You know those times when you feel lazy, sluggish and bored? When you feel dull and tired, and not motivated at all? Sometimes those moments stretch into hours, or days. You procrastinate work, postpone deadlines and hesitate to make decisions.
You might call it a ‘bad day’, say you need another coffee or even blame it on the weather.
Sometimes, to make things easier, you stick with what you’ve done in the past, you don’t speak up or you don’t take what others say on board.
There’s a term for all of this, and maybe you’ve heard of it before in a science context – inertia.
Inertia is when a matter continues in its existing state, resisting a change in motion or rest.
When it comes to business, and our attitudes in the workplace, inertia results in rigid thinking and actions, leading to a lack of effort, passion and activity.
As you learnt from last week, it can ‘kill’ a business, as it traps employees, limits innovation and creates passive organisations, all of which hinder growth and competitive advantage.
Signs of inertia include:
- Inflexible and rigid company values and doctrines, acting as anchors which cultivate passiveness and procrastination.

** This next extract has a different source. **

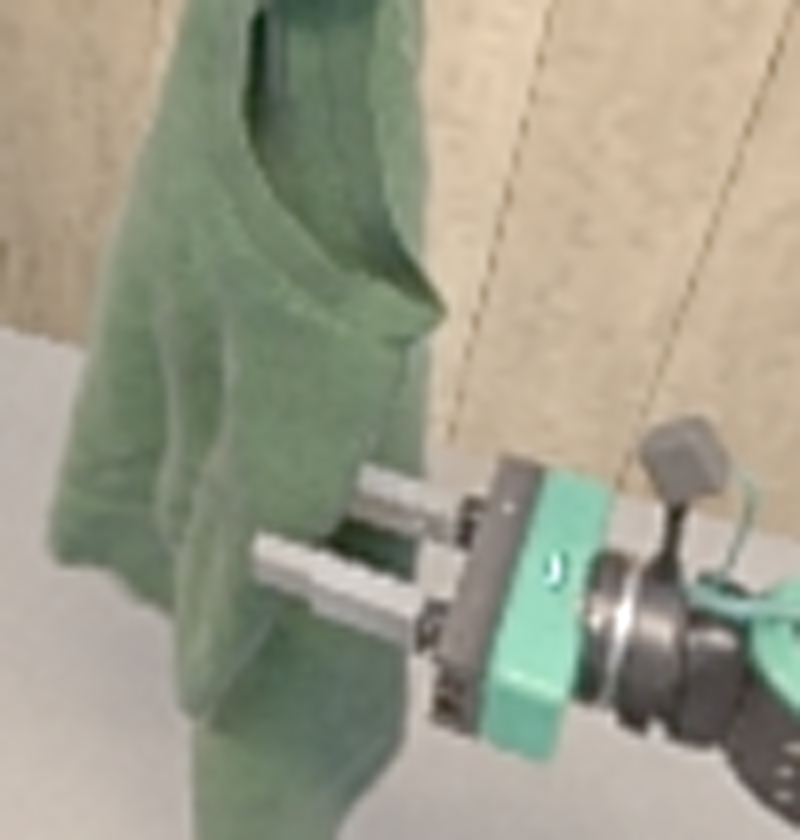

- Tunnel vision in management, in regards to the organisational mission, sales and even it’s hiring process.
- When relationships within and outside the business oppose even the subtlest of changes simply due to ‘this is how it’s always been’.
- Evasion and discouragement of diverse and questions.
- When employees ‘clock in and out’, with no larger motivation or purpose.
Overcoming inertia is therefore imperative to ensure you are a happy, efficient employee, and that the business you work with, or for, is also harmonious and innovative.
As motivation comes differently to individuals, and diverse personalities require different modes of activities to nurture productivity, we’ve created our Triple D steps to help you overcome your own inertia. One, or all three of these steps can be thought of as your very own call to action.
It’s said that discipline is the fuel of achievement. If you’re the type of person who needs to feel in control and organised, this step is for you. When you find yourself facing inertia, roll up your sleeves and face it head on. Set a timeline for the task, create your own deadlines, adhere to the schedule you’ve created and hold yourself accountable.
You might be the type of person who is more efficient when given a little more time or space, and if you’re experiencing inertia, distracting yourself may be the best way to overcome it. You know the drill – go for a walk, get some fresh air and refocus your energy. While you may feel in a rut with one task, it doesn’t mean you can’t be productive in another.
Sometimes what is needed is a complete overhaul. If you change nothing, nothing changes. If there’s a chance for you to alter the task you are doing, or even approach it from an innovative, out of the box way, go for it. Be flexible with boundaries, allow yourself to take risks. This is also applicable to your routine – don’t be afraid to tackle life in a way you haven’t before.